Picture this scenario: you are a security guard at an office building. Today you are looking after a restricted area. A person you’ve never seen before walks straight past you into one of the rooms. Would you stop them or would you just assume they are allowed to be there?
In a physical world, trust is most commonly based on who you are, not where you are. A savvy security guard would ask you for your ID before allowing you in. Virtually, though, the situation is different: being in the right place is often enough. If you are inside of a company’s network perimeter, it is often assumed you have the right to be there. You gain access to the same data and tools that any other trusted user would. It’s clear that such an approach is no longer enough.

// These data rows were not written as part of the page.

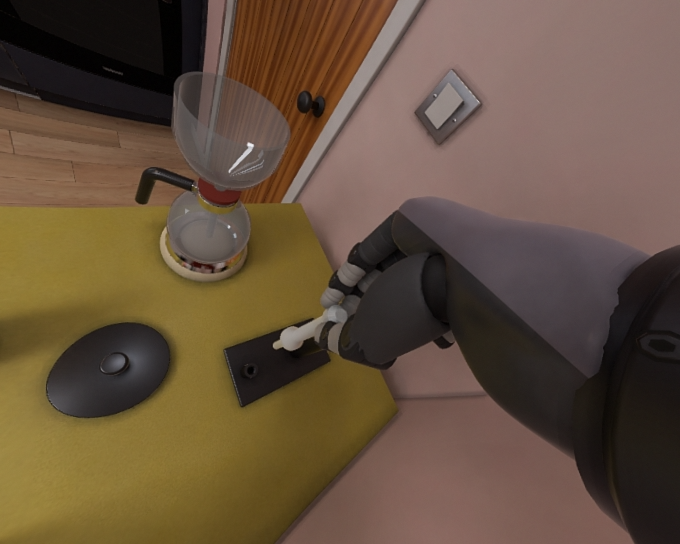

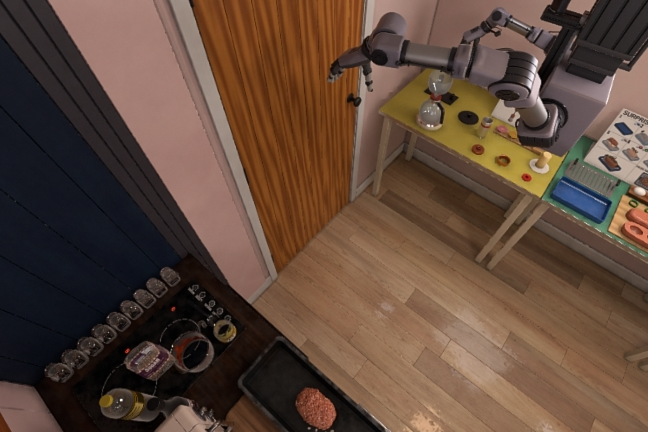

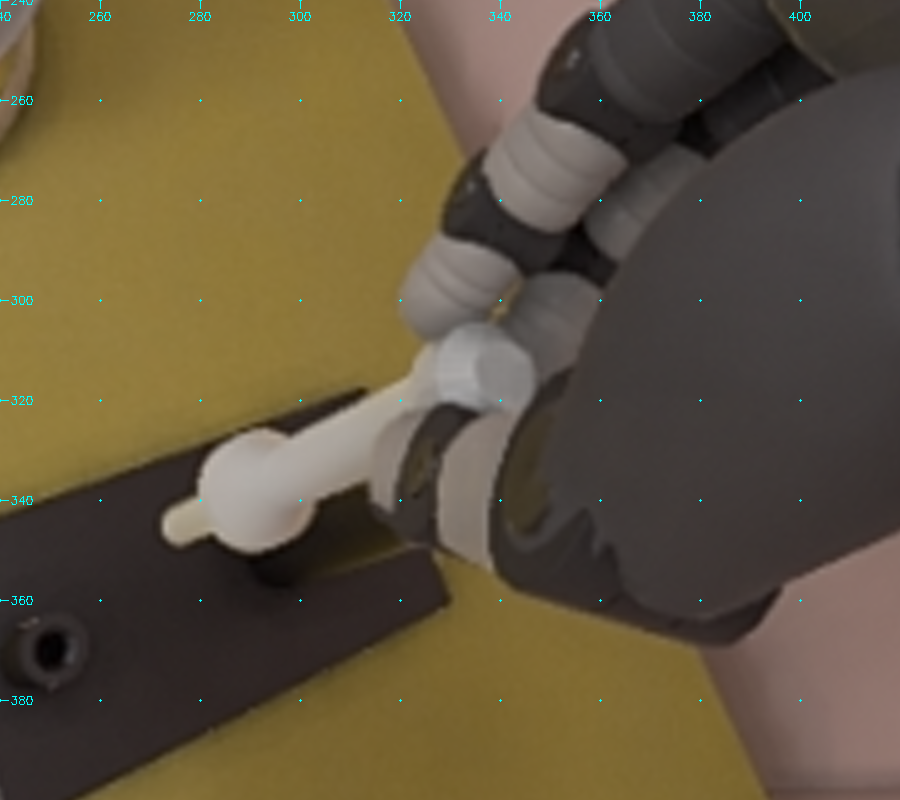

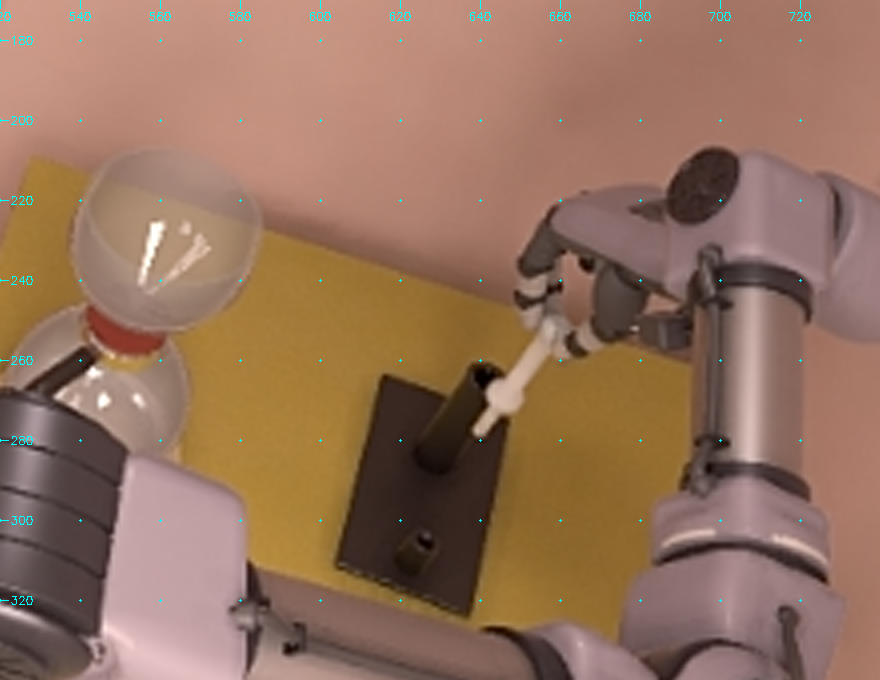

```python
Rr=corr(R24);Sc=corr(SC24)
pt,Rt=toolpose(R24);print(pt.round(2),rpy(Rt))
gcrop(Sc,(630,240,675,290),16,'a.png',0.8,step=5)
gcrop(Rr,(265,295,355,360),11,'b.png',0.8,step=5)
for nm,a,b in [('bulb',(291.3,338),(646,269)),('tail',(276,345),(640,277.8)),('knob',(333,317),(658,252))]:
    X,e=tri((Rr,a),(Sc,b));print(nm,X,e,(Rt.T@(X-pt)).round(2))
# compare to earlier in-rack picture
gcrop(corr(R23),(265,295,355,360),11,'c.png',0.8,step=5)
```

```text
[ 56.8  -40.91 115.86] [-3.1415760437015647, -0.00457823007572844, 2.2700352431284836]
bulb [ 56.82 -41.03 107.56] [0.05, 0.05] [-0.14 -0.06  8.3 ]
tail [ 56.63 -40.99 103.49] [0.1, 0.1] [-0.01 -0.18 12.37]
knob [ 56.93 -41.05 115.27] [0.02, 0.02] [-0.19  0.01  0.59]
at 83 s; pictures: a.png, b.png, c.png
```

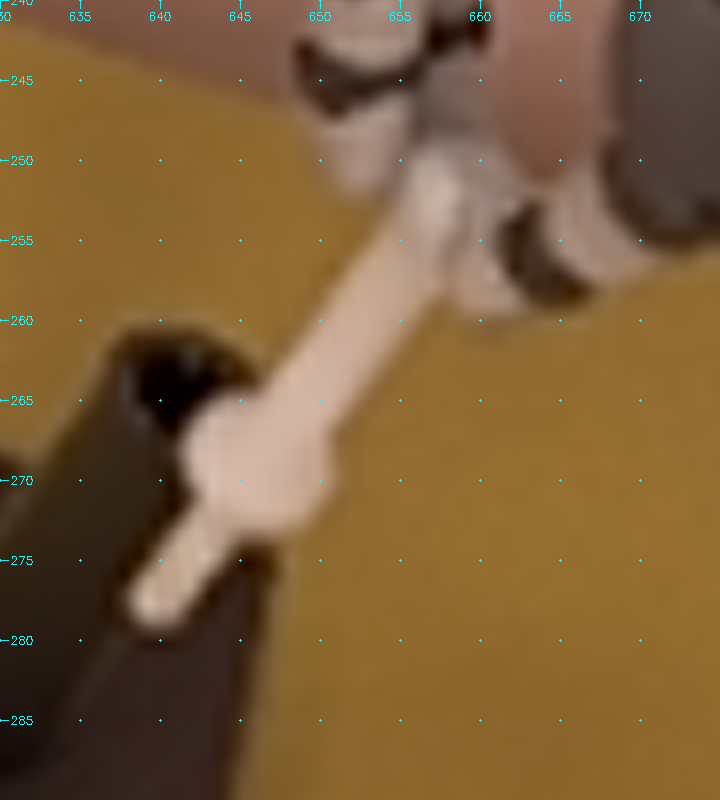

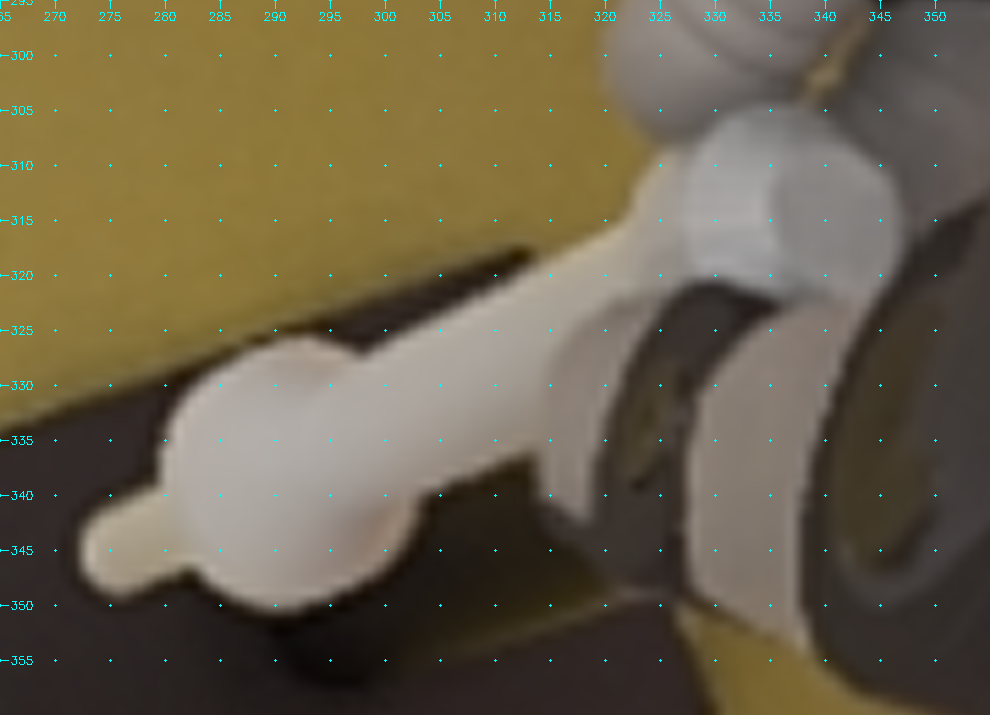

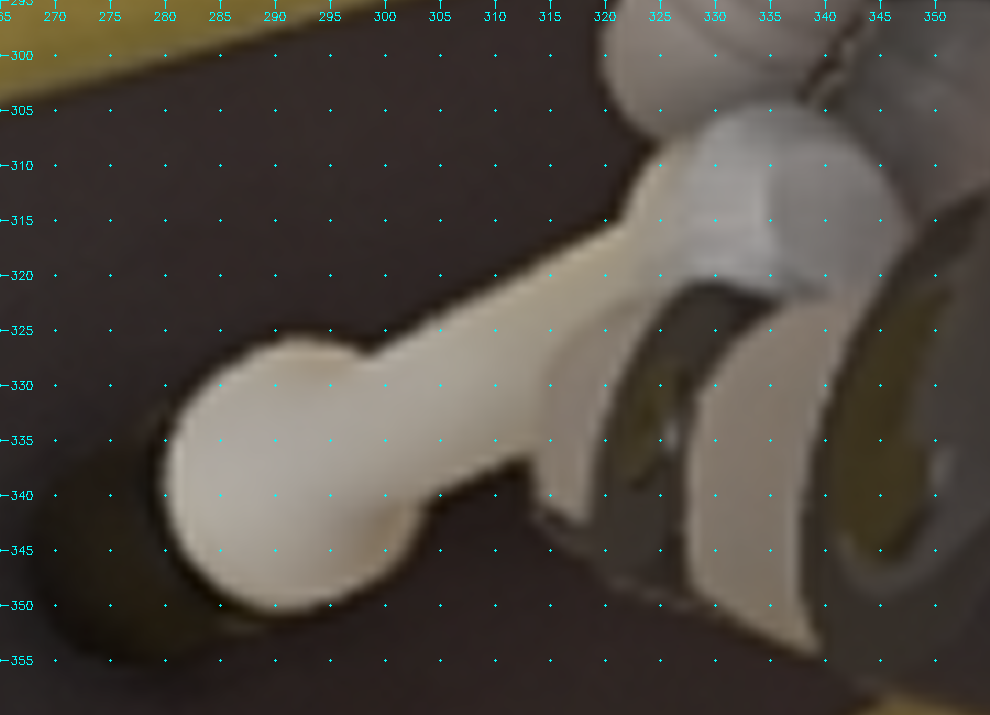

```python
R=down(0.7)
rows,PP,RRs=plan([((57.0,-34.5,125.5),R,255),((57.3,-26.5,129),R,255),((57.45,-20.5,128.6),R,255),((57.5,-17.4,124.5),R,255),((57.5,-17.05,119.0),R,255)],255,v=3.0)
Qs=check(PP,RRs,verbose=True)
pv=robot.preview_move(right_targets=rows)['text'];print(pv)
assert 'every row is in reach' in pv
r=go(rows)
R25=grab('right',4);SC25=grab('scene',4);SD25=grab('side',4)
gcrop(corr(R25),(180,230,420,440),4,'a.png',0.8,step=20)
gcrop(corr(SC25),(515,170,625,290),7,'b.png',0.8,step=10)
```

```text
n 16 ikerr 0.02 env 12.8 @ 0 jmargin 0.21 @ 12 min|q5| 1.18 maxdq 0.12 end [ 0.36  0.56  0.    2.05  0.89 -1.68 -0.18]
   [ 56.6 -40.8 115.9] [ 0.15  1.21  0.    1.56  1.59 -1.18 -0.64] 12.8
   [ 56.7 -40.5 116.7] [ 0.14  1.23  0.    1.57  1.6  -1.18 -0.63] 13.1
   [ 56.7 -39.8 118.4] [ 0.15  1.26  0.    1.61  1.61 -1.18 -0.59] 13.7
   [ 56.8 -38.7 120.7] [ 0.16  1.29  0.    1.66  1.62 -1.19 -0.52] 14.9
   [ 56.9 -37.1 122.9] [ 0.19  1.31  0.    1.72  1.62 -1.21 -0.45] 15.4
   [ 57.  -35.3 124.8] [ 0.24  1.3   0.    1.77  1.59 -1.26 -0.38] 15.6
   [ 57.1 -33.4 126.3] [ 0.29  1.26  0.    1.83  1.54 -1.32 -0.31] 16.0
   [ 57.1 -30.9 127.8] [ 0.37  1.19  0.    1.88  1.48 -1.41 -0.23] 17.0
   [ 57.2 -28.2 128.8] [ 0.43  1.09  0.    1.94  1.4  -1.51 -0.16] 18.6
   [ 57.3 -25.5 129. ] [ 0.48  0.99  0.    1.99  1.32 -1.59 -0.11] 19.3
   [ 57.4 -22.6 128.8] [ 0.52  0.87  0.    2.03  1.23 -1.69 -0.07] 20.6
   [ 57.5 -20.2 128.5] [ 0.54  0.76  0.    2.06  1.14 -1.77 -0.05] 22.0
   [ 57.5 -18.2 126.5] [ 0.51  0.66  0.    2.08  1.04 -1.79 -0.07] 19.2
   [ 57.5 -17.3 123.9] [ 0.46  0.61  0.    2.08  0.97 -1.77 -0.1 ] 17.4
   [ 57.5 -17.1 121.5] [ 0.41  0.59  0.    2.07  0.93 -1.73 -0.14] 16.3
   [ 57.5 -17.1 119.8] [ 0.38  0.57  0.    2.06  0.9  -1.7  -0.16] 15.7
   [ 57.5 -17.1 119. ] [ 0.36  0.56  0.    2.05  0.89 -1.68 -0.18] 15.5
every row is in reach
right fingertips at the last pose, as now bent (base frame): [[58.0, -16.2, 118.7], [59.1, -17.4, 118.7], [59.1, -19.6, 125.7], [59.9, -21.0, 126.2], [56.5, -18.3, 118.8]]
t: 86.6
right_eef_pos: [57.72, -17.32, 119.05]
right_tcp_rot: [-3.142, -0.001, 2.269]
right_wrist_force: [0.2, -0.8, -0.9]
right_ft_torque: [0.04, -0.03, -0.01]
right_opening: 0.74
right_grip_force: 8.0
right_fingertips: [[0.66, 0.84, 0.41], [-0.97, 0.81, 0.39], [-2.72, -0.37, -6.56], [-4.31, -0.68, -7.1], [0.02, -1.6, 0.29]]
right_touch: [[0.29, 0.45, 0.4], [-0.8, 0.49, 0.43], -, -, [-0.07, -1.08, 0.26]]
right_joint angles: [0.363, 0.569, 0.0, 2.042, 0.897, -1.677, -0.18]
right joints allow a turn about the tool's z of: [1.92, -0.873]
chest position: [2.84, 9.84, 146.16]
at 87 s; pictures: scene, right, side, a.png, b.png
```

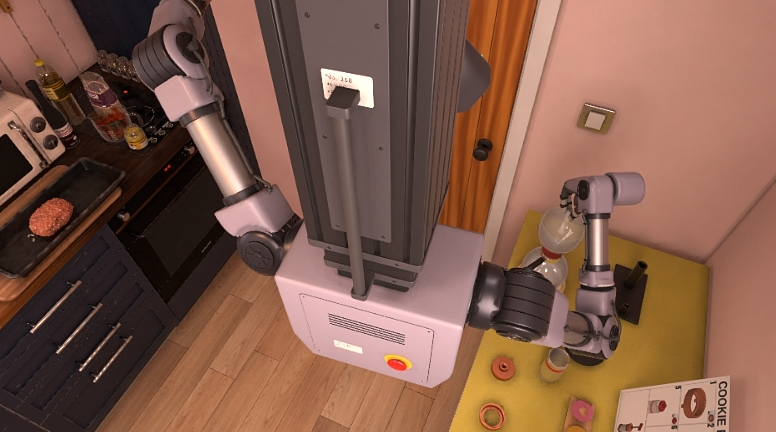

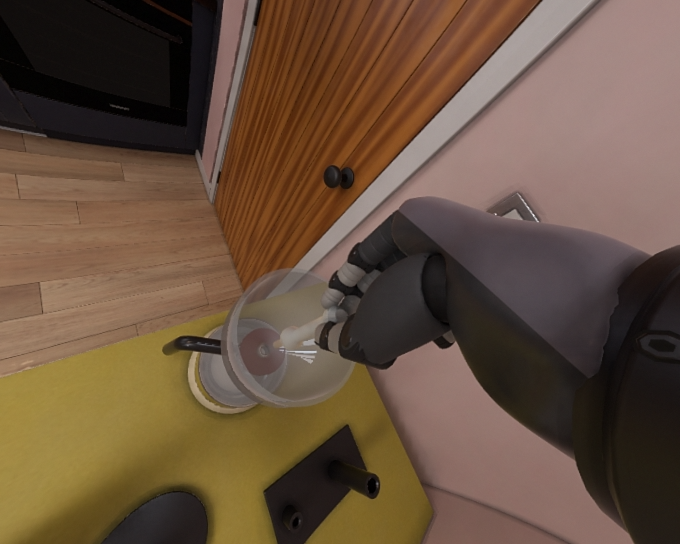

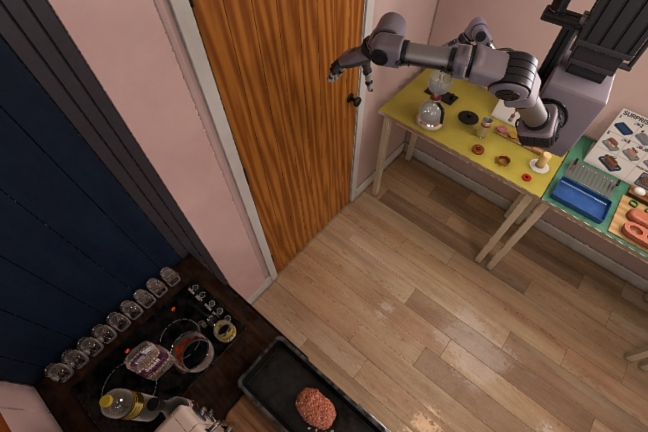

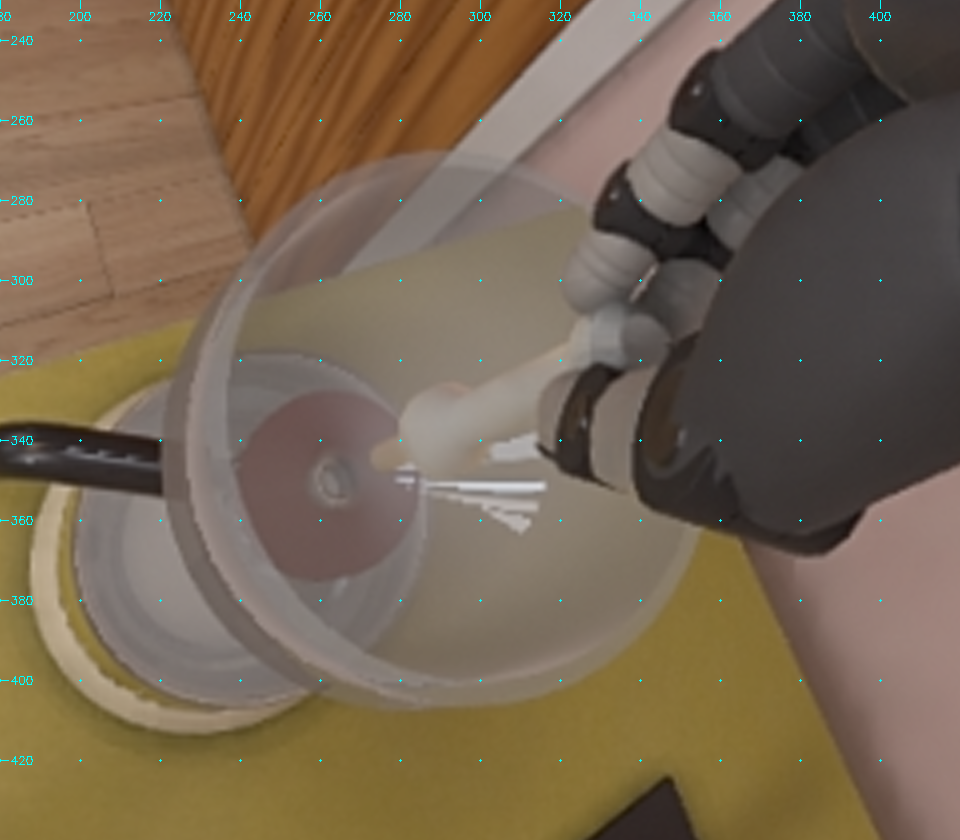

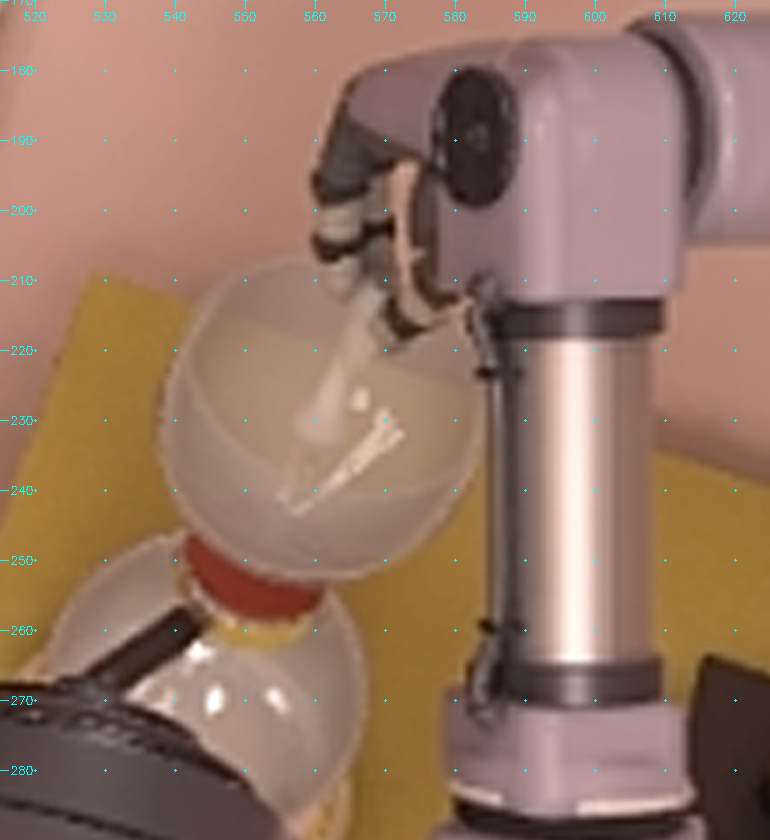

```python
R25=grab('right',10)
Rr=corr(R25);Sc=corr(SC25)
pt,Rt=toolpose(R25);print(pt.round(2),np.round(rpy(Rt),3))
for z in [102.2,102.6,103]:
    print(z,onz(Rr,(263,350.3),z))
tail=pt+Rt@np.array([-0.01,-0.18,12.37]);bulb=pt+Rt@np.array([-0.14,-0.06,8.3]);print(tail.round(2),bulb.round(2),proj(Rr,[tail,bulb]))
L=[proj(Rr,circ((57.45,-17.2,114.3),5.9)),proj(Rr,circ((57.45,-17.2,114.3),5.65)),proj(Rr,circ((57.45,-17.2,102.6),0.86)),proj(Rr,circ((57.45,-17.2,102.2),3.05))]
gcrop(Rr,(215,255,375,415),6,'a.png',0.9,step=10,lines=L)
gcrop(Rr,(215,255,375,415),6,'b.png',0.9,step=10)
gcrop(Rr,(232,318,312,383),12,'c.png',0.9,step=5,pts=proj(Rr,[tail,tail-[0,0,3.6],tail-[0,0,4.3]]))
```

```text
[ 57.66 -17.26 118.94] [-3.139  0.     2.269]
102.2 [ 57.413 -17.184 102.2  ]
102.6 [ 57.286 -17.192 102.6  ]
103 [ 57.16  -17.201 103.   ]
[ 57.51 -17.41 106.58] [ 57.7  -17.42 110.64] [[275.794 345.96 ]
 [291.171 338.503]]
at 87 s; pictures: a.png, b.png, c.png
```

Zero trust security comes in as an alternative model, more in line with the current threat landscape. It is based on the principle of “always check, never trust“, originally introduced by Forrester. It takes into account 3 main factors:
- Workforce: Employees are at risk of identity theft, which is one of the most widespread types of fraud today.
- Workload: New vulnerabilities in applications and their improper management open highways for cybercriminals.
- Workplace: With more and more connected devices, the workspace has extended far beyond the four walls of you company building.
Moving from a perimeter model to Zero Trust means assessing, adapting and implementing new security policies that address threats in a constantly changing environment. In this trust-centric approach access is granted to users and devices, not a network.
This means that policies now need to be calculated based on a vast number of data sources. All network activities must be continuously taken into account. Any indications of compromise or changes in the behaviour of apps, users and devices must be examined, validated and receive immediate responses.
How to apply a Zero Trust model
Cisco’s practical approach to Zero Trust includes six important steps.
- Establish levels of trust for users and user devices (identity verification with multi-factor authentication and device status, which must be compliant and properly updated)
- Establish levels of reliability for IoT and/or workloads (profile and baseline)
- Establish SD perimeters to control access to the application (authorised access)
- Establish SD perimeters to control access to the network (segmentation and micro-segmentation)
- Automate the adaptive policy using normalisation (network, data centre and cloud)
- Automate the adaptive policy using the response to threats (adapt the level of trust)
Zero Trust Security involves people, processes and technology in its adoption. It can provide a roadmap for a truly efficient and automated security infrastructure.